Oh to be in GREENLAND at the end of the world

They call the comet “Clarke” in the new movie Greenland. How sweet. What a cute name for a comet so long that astronomists cannot even see its tail. As it hurtles closer and closer, the media quotes the scientific consensus that the space object will come so near Earth that anyone looking up will be able to see it in the sky, even in daylight – but it is harmless. Even as pieces start breaking off, speeding toward Earth, the world is reassured the shards will land harmlessly in the ocean.  Of course, were that to happen, there would be no drama and no movie.

That scenario of an event that begins innocuously enough only to threaten all life on Earth is not new. Even Lars Von Trier had a go at the scenario with Melancholia and managed to turn an action trope into an existential drama about a family facing the enormity of apocalypse. But Greenland stars Gerard Butler, he of the Fallen series, so it is an action movie – about a family… trying to catch a plane.

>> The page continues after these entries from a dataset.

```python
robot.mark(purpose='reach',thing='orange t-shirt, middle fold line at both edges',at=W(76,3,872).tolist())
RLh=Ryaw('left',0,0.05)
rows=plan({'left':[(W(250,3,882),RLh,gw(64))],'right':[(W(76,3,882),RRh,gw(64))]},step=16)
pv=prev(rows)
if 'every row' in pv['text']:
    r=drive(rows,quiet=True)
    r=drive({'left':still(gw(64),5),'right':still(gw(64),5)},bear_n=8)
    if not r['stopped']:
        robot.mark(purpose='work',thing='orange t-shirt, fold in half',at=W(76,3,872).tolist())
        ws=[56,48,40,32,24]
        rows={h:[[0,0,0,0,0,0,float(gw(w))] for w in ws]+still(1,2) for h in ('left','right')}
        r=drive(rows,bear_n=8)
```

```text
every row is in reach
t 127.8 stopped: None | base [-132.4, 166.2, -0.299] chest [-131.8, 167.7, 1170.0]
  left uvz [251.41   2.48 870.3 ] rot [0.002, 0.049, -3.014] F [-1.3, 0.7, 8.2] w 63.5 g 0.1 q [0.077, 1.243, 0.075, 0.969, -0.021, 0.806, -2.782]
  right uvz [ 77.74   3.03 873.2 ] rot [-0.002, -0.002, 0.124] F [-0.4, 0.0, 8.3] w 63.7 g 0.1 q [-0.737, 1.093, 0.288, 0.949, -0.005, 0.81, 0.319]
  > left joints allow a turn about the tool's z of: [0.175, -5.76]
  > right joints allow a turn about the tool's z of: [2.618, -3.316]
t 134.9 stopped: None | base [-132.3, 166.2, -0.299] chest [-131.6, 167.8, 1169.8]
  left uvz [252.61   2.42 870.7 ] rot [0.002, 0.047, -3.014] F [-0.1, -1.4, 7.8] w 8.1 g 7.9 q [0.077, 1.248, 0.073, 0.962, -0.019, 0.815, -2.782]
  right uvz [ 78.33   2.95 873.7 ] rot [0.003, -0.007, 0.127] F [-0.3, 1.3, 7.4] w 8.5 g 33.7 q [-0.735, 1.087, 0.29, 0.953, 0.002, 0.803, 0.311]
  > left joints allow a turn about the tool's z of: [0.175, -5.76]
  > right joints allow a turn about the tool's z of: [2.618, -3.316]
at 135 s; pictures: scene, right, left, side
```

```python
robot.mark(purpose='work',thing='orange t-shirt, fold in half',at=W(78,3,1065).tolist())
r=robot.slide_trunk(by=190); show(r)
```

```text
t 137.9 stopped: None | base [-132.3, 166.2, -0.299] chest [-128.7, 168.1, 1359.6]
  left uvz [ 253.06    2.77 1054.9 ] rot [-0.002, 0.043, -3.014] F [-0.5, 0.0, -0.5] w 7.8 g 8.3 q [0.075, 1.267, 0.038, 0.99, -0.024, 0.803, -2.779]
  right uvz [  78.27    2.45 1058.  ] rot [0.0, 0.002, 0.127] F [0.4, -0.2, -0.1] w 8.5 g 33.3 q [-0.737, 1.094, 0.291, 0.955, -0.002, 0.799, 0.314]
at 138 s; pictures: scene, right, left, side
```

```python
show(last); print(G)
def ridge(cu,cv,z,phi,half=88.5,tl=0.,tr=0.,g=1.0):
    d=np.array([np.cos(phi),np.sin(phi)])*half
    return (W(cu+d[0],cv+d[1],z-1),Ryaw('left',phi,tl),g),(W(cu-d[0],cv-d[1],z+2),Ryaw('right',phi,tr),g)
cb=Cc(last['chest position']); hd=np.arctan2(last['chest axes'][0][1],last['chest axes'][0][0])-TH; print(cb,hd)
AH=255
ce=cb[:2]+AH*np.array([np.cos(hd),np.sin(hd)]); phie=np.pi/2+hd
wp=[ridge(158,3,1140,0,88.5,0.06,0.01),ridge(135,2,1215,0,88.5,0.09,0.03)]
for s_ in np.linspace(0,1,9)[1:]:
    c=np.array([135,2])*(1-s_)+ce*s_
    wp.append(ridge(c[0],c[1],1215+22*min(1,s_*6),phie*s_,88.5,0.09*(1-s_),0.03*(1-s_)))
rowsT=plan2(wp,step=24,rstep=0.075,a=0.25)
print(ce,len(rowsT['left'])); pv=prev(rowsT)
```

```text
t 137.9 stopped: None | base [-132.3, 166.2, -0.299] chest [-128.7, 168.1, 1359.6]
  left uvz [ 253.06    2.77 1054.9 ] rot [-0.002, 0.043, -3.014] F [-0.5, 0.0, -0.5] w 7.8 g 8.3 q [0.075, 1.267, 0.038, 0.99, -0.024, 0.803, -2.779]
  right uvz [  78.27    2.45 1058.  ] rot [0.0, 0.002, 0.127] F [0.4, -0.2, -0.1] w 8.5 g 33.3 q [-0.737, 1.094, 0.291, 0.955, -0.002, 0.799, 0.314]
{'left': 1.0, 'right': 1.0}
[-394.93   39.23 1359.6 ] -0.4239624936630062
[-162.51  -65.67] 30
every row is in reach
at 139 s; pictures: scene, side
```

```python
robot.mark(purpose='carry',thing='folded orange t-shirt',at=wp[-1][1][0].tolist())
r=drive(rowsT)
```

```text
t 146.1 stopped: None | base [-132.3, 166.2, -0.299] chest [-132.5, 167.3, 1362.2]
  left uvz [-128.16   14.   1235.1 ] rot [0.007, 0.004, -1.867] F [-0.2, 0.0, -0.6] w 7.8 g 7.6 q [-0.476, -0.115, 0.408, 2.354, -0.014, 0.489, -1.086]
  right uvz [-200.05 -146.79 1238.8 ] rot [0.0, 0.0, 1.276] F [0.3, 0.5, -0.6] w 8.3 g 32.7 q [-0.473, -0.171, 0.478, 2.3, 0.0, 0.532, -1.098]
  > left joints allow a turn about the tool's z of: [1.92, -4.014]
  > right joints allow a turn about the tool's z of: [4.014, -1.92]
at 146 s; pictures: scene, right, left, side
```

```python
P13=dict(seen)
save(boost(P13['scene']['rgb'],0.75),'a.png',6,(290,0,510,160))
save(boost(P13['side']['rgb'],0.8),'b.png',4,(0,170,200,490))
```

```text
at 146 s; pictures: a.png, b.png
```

No joke. Clarke is about to cause an extinction level event. For structural engineer John Garrity (Butler), Allison (Morena Baccarin), and young son Nathan (Roger Dale Floyd), their own shot at survival is to make their way to Greenland and a place in one of the sweet underground bunkers the US government has set up there. Originally among the chosen few selected for a spot, when through circumstance, their official ride falls through, it is a race through the night to catch a plane that John hears about through random, end-of-the-world gossip.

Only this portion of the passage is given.